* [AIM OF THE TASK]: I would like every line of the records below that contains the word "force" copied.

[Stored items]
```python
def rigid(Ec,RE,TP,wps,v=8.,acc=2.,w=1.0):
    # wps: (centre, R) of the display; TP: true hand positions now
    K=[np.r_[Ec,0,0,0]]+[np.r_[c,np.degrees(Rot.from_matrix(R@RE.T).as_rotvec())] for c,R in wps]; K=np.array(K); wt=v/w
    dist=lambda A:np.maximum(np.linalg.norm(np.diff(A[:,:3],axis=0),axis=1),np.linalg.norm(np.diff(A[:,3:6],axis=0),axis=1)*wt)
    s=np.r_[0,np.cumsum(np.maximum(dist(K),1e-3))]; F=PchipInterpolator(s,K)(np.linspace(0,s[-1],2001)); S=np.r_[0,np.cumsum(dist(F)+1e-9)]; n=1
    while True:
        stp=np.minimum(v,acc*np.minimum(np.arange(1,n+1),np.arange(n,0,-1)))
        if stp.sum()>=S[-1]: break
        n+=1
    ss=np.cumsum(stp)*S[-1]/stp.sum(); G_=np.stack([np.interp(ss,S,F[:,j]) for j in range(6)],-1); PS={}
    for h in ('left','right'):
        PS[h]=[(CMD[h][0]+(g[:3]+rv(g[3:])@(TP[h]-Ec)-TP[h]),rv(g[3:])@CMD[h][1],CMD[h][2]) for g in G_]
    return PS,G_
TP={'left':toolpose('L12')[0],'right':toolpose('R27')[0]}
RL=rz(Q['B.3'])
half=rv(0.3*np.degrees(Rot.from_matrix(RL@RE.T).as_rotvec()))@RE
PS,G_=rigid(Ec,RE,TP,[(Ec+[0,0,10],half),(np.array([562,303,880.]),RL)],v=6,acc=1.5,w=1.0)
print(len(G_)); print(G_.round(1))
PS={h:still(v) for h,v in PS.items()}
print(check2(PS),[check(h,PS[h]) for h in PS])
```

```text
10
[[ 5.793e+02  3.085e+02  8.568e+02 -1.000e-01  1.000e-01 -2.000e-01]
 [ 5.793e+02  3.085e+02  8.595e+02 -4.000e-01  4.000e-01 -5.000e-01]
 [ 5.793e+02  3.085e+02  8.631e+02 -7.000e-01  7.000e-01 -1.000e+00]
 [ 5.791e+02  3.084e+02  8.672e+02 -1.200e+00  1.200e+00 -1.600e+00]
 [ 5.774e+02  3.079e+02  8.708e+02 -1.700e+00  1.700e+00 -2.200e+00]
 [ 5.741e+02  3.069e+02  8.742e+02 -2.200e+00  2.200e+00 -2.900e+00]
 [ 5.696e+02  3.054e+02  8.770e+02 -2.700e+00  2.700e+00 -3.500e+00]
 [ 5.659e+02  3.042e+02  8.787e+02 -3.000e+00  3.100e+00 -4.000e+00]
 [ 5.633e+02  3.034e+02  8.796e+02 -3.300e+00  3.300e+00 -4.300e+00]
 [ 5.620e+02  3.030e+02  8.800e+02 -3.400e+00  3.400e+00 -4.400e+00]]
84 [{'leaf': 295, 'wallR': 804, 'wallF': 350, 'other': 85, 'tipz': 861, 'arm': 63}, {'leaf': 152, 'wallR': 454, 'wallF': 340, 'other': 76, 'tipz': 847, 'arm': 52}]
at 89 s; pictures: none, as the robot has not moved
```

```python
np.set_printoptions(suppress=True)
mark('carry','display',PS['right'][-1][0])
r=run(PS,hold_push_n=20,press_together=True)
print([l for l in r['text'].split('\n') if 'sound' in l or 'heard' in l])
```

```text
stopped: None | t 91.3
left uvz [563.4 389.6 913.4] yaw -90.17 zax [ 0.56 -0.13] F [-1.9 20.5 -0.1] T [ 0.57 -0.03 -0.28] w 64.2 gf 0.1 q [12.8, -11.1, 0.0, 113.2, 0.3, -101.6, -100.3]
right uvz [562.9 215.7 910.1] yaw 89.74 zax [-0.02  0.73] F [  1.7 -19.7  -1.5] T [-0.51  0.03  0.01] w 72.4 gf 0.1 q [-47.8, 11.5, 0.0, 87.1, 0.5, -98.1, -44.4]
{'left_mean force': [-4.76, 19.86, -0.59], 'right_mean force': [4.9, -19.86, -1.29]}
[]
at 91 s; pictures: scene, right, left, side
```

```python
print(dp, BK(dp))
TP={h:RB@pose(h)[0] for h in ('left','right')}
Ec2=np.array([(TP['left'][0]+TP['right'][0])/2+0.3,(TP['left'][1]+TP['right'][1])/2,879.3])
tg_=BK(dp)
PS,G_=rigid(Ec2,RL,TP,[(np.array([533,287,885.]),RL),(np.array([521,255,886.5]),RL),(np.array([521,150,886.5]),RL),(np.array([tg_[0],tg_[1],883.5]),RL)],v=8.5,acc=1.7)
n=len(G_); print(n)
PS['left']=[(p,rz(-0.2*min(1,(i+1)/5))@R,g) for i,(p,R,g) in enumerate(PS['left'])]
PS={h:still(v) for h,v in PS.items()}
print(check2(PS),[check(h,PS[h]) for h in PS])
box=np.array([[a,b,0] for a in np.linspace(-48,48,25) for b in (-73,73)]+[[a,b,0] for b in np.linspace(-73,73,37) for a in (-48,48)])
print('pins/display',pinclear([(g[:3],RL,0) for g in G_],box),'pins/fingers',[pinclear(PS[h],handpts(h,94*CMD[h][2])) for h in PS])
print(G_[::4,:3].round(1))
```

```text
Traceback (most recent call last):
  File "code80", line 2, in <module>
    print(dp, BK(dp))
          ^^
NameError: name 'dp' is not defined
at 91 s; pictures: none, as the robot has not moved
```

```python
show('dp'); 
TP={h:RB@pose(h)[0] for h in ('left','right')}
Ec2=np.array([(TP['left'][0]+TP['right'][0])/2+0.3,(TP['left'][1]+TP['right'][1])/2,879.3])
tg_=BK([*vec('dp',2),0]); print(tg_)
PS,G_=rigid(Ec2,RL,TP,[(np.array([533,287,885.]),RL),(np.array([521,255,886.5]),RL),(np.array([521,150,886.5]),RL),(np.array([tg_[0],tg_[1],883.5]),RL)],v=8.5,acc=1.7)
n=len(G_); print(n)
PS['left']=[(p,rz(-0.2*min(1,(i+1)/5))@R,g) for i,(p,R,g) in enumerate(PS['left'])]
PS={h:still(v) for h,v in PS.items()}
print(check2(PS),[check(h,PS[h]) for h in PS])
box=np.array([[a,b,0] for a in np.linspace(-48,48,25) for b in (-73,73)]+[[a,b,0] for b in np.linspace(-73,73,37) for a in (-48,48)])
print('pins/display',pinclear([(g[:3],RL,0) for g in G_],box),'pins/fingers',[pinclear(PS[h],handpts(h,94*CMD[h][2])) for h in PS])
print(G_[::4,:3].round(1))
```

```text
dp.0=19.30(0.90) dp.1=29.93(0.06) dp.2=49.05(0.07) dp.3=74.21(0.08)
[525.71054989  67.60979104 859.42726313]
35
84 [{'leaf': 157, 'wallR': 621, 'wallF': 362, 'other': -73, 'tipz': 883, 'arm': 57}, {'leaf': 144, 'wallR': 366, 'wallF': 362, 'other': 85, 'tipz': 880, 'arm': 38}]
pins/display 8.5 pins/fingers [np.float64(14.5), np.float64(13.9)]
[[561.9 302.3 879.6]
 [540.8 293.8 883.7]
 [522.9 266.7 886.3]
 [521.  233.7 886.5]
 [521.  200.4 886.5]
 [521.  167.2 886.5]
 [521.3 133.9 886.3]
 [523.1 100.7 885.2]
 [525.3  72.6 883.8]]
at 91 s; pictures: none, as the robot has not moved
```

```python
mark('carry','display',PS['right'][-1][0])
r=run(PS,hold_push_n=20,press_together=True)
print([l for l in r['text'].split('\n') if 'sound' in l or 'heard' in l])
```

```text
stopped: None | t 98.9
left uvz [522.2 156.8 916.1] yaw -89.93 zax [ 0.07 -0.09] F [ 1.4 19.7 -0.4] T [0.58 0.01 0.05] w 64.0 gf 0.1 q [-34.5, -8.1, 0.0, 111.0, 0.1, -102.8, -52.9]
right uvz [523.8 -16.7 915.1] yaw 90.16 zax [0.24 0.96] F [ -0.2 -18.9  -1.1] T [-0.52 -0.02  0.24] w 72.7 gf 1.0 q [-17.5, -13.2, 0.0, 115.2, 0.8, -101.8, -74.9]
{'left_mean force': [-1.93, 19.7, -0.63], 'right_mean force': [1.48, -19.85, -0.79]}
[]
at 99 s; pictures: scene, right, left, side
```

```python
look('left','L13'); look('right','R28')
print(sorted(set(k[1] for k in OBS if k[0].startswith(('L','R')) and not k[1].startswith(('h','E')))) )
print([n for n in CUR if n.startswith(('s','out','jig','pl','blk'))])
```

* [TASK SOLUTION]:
{'left_mean force': [-4.76, 19.86, -0.59], 'right_mean force': [4.9, -19.86, -1.29]}
{'left_mean force': [-1.93, 19.7, -0.63], 'right_mean force': [1.48, -19.85, -0.79]}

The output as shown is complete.